Semiconductor organizations are accustomed to doing “bottom-up” project planning. Bottom-up project planning itemizes tasks and orders them in time, either in parallel or sequentially. This inherently poses two challenges:
- Trying to catalog every task and
- Estimating the duration of each task.
This may work satisfactorily for well-defined tasks and some phases of the project, but it tends to overlook the unexpected and under-represent the more variable periods of project activity. The consequence is poor schedule predictability.
Numetrics’ approach is inherently different from, but complementary to, bottom-up planning. Like top-down design, which enables IC development teams to design circuits at a high level of abstraction, such as RTL (Register Transfer Level), Numetrics’ Project Plan Synthesis technology uses a fact-based approach from the top down to estimate project staffing requirements and development cycle time. It models the IC development cycle as a stochastic process, in which estimates of resources and schedules are based on the project’s complexity.
Engineering managers provide a high-level description of the project that characterizes the chip’s design complexity. The synthesis engine decomposes this information to generate accurate, statistically-based, estimates of the time and effort the average team in the industry would require, from concept phase to release-to-production, to design that chip.
Modeling IC Development as a Stochastic Process
A good example of IC development’s stochastic nature is the additional time and effort triggered by:
- Unanticipated spec changes
- Library characterization & manufacturing process flaws
- EDA software bugs
- IP quality levels
- Logic design errors and other unpredictable events.
All of this is built into the model, as all projects have unpredictable things happen to them, but treating the development cycle as a stochastic process and therefore modeling its randomness, is the cornerstone for achieving good schedule predictability.
Although it’s impossible to know for sure which random events will occur or their individual impact, it is a foregone conclusion that almost every project will experience a certain number of them that will cause schedule slip. The project modeling challenge is similar to modeling manufacturing yield–process manufacturing specialists compute and plot the probability of a random defect on a die of a certain size, even though neither the particular defect nor its occurrence on a specific wafer or die is known. However, one of the key things specialists know is die size, and from this and other statistical data, process experts can accurately predict the number of good vs. bad die on a wafer.
Numetrics synthesis solution uses similar approach, except instead of using die size to predict yield, the model uses design complexity to predict project effort and duration. The model analyzes the technical characteristics of the design and calculates complexity, which is expressed as industry norm effort. What makes this possible is Numetrics’ Industry Database of more than 1,600 IC projects, which calibrates the complexity calculation algorithms. In the absence of a large database, developing a reliable stochastic model is nearly impossible. The industry database coupled with Numetrics’ modeling expertise is what makes the solution unique.

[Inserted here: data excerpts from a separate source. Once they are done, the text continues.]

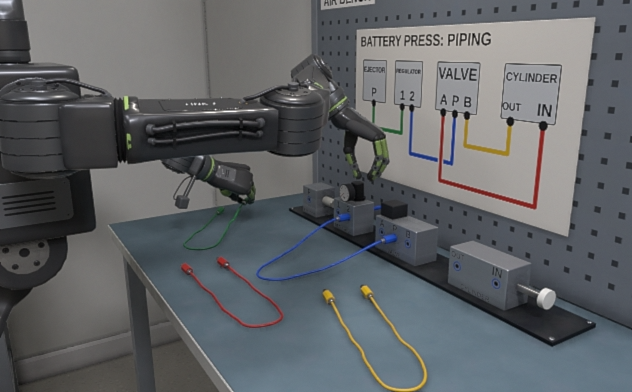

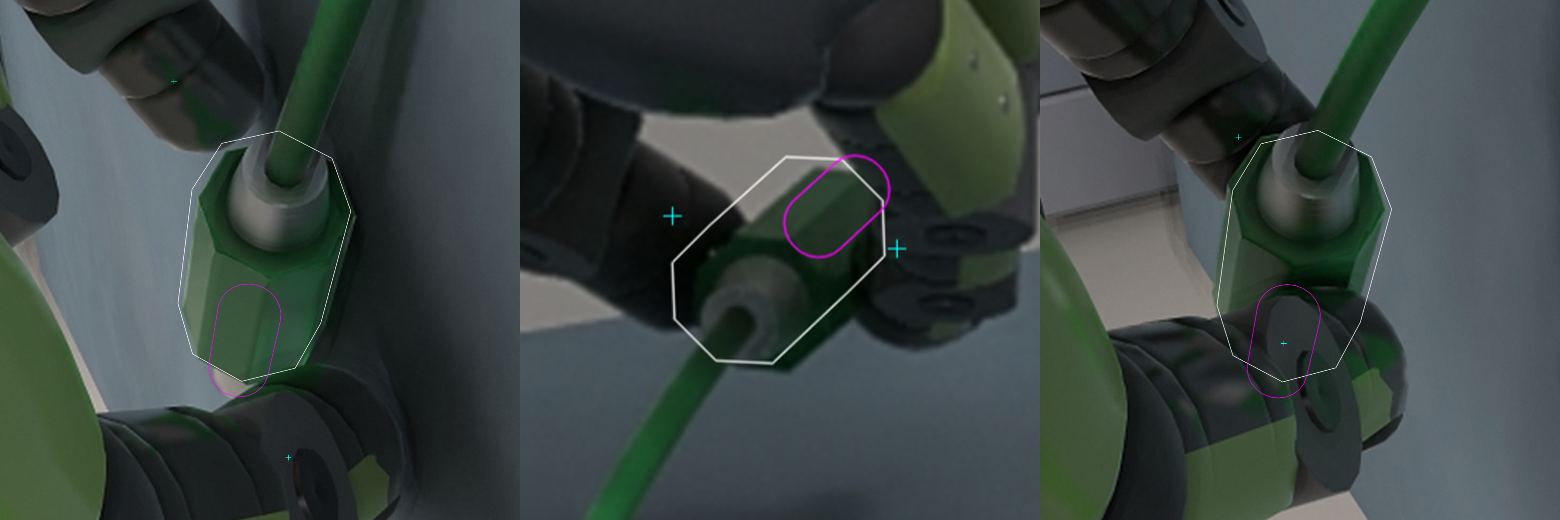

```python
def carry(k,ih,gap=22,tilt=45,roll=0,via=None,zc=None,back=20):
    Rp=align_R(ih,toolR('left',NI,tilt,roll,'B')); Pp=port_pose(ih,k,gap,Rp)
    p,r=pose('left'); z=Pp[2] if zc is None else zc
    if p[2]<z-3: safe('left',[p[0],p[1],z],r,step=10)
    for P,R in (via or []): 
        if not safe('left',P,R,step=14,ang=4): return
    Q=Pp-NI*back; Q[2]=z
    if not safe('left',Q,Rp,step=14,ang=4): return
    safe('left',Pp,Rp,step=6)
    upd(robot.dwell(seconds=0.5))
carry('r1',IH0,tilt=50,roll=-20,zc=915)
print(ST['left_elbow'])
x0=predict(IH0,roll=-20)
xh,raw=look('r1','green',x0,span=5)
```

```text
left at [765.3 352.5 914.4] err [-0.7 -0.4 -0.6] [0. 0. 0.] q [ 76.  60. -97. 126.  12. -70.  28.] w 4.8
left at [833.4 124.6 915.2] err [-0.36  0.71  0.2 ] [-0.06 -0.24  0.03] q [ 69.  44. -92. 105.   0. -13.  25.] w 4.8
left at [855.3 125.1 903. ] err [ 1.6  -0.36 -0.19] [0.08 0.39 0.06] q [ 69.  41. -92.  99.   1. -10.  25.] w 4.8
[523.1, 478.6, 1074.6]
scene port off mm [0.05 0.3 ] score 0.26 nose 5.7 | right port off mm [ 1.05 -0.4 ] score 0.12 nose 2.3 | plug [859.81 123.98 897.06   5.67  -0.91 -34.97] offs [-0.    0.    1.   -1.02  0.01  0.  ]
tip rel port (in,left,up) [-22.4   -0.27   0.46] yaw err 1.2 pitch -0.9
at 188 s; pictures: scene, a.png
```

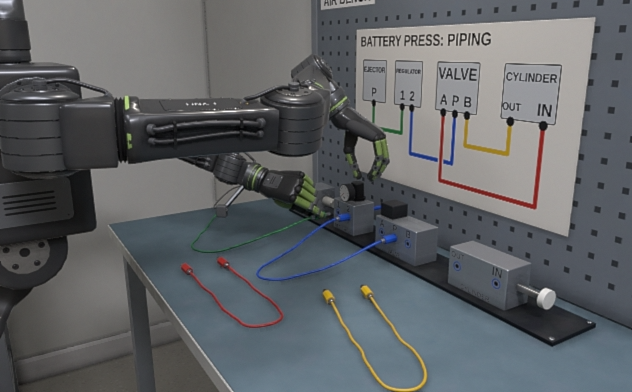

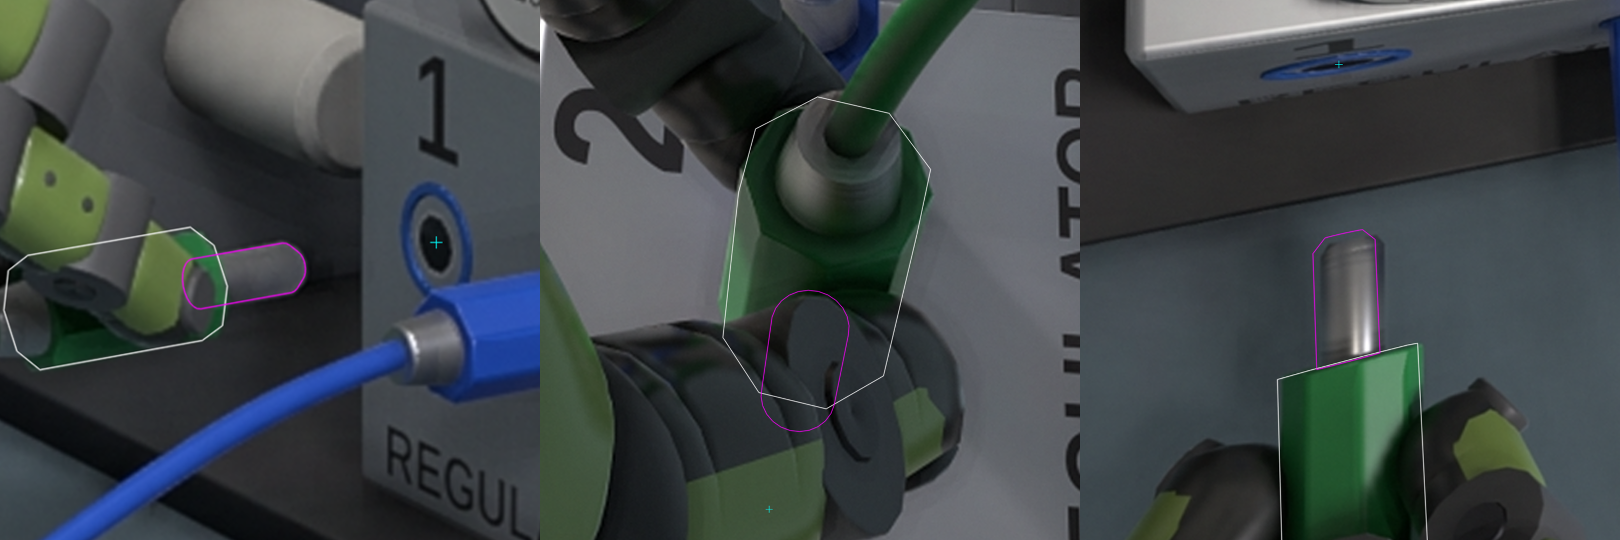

With Numetrics’ solution, engineering managers quickly determine the industry norm effort for the particular chip design undergoing planning. This provides an excellent starting point for generating a reliable staffing plan and schedule. The industry norm effort is the amount of effort the average development team in the industry would spend on the project, from concept to release-to-production. The manager then adjusts the industry norm estimate to reflect the specifics of his or her particular project and team. The amount of adjustment is based on the manager’s specific knowledge of the development team and a few benchmarks of prior performance. This yields a precise estimate of the effort the particular team will need to expend on the project.
This type of reality-based estimate is defined by the execution performance achieved on prior projects having similar characteristics. Numetrics’ fact-based approach can be reliably applied earlier in the process than bottom-up planning and with little effort, to help guide product direction and make better choices.
The Industry Database calibrates Numetrics’ proprietary IC design complexity normalization engine and estimation models and is the kernel of the NMX-ERP software suite. The patented complexity calculation engine is unique in the industry. Leveraging the Database, the models accurately estimate the amount of effort and time required to develop an IC, from concept to volume production. The models drive Numetrics’ risk analysis and project planning tools, which have been applied to over 500 production IC projects and provide semiconductor development organizations with unprecedented schedule reliability and predictability.